ただ、その手をとることはどうしてもできなかった。



「シャンクス...気持ちだけ...」

静かに眠っていると思ったところにポツリと寝言を呟く。

かつてライバルだった男の名を2度も呼び、心の奥で何かがチリと火花を散らす。

「あの男が、お前に一体何をしたというのか...」

ミホークは暇つぶしにナミから借りた航海日誌を読みながら時間を潰していた。


船は島を発見し、大きな図書館があるということでチョッパーは大喜びで調べ物に出かけていった。

万が一のことがあるのと、立場上船から出るわけにはいかないミホークは船に残ることになった。

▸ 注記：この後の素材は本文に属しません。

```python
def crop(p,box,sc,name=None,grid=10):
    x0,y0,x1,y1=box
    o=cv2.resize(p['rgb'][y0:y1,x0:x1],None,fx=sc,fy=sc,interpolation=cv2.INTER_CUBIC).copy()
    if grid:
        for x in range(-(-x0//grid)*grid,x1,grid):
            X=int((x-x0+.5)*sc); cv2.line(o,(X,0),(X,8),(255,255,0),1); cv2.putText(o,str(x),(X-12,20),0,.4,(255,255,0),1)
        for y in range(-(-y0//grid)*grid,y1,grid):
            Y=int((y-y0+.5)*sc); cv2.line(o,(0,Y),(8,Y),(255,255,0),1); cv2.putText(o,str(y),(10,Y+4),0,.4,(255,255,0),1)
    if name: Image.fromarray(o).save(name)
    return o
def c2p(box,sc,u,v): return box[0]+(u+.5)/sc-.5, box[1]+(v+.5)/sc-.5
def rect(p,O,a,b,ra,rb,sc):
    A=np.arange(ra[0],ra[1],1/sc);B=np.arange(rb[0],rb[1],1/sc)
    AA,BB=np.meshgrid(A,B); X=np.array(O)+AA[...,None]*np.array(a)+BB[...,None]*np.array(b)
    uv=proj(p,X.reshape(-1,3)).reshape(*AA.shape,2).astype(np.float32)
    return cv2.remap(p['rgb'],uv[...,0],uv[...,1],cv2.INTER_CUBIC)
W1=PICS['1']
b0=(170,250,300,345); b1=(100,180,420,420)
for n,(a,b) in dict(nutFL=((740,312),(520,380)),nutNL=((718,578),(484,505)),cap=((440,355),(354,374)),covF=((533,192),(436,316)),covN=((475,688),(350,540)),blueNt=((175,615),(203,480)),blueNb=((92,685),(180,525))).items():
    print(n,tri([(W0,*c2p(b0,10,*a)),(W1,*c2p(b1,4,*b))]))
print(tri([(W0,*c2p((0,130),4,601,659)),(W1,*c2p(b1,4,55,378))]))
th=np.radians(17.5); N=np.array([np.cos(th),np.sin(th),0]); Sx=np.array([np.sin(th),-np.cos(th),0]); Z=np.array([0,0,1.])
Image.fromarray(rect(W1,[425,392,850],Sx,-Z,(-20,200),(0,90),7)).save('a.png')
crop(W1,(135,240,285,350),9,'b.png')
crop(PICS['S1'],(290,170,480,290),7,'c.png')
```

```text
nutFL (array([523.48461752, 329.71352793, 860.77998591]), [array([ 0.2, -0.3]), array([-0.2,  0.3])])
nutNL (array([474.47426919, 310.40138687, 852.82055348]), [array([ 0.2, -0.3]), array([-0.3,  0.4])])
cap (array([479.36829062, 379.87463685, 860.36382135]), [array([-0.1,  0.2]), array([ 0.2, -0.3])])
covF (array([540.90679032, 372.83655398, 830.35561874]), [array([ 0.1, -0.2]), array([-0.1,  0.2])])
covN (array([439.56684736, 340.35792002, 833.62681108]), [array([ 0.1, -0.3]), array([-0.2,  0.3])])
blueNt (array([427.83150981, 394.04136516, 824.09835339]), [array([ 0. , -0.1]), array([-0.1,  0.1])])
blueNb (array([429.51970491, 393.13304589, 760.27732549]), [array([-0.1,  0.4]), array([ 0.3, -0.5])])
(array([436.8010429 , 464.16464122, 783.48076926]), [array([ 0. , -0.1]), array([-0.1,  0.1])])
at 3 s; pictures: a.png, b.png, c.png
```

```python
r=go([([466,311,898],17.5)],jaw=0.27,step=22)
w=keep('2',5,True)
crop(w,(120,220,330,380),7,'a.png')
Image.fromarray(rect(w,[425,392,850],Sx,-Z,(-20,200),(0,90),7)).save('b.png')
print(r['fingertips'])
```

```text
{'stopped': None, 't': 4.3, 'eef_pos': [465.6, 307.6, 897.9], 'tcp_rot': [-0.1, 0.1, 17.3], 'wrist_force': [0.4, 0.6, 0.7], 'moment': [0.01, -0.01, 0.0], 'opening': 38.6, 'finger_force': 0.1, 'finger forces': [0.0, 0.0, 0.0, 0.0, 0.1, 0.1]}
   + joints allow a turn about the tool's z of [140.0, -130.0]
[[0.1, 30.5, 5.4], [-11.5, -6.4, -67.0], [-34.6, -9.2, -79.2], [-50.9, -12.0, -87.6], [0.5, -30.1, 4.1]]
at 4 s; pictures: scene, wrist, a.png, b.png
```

ほかに、ゾロ、サンジ、ロビンが船番で残ることになった。



「おい、鷹の目。邪魔するぞ」

「ロロノアか」

「お前なんだろ?あの刀与えたってのは?ミア本人がそう言ってた」

「そうだ。俺が与えた。
あの娘に最も必要な物を。」

「なんなんだよあの刀は!
普通じゃねえのは一目見て分かった。
聞けばこの世に存在するかどうかも定かじゃねぇとかいうわけわかんねぇ代物なんだろーが!」

ゾロはミホークを怒鳴り散らした。


「もしもその刀のせいでこいつが危険な目にあってると分かったら...
もしもそうだとしたら....
俺が、お前をぶった斬る。」


ゾロはギロリと睨みつける。

ミホークは顔色ひとつ変えずゾロを威圧した。


「この娘の運命は、あの刀と共にあってこそだ。
貴様には分からんだろうが、危険な目に遭えば俺が手を貸す。ただそれだけのことだ」



己の力に対する絶対の自信。

そしてその力は間違いなく桁外れで手も足も出ない。

ゾロが立てる誓いよりもその言葉は凛々しく聞こえ、間違いないものだと確信が持てた。


「俺は....そいつを守り切ってやるって誓ったんだ!同じ失敗は二度としねぇ。」

「何を憤っている」


ゾロは言われてハッとした。

ミホークが船に来てからというものずっとイライラしっぱなしだ。

「すまねぇなぁ鷹の目さんよ、このクソマリモ、多分嫉妬だ」


サンジがタバコの煙をフウッと吐いた


「...なっ!てめぇクソコック!んなわけあるか!」

「なんだぁ?自覚がねえのかよ馬鹿野郎が!」


「俺が...そんな風に誰かをなんて...あるわけねぇだろ」


ちょっと赤面したゾロをみてサンジもハァとため息をつく。


「あーあやめだやめ!
今のてめぇ見ててもつまらねえ」

「んだとこの野郎やんのかぁ!?」


パタン。


騒々しく出て行った2人を横目に、航海日誌をテーブルに置く。


すると



「賑やかだね。あの2人いつもあんな感じだけど、慣れた?」


「起きていたか」


ミアは目をこすりながら起き上がる。


「寝てばっかりいると頭痛くなっちゃってさ」


「体を起こすのは最低限にしておけ」


ミアの体を気遣うと、ミホークは聞いてみたかったことを口にする。


「赤髪のことだが...」


「ん?シャンクス?
あぁ...夢にもよく出てくるよ。でも、全然思い出せない。
仲が良かったし良くしてもらったのはなんとなく覚えてるけどね。
...故郷のことは、思い出したくないかも」


訳ありであると悟ってはいるものの、消えた記憶の中でも大きな存在がシャンクスだ。

となると...


「少し出かける」


スッと立ち上がると、シャンクスは身支度を始める。


「出かけるって何処に?」

「お前は良く休んでいろ。体に触る」


それだけいうと静かに医務室を出て行ってしまった。


(なんというか、やっぱ掴めない人だな)


ミアは1人になった医務室でクスッと笑った。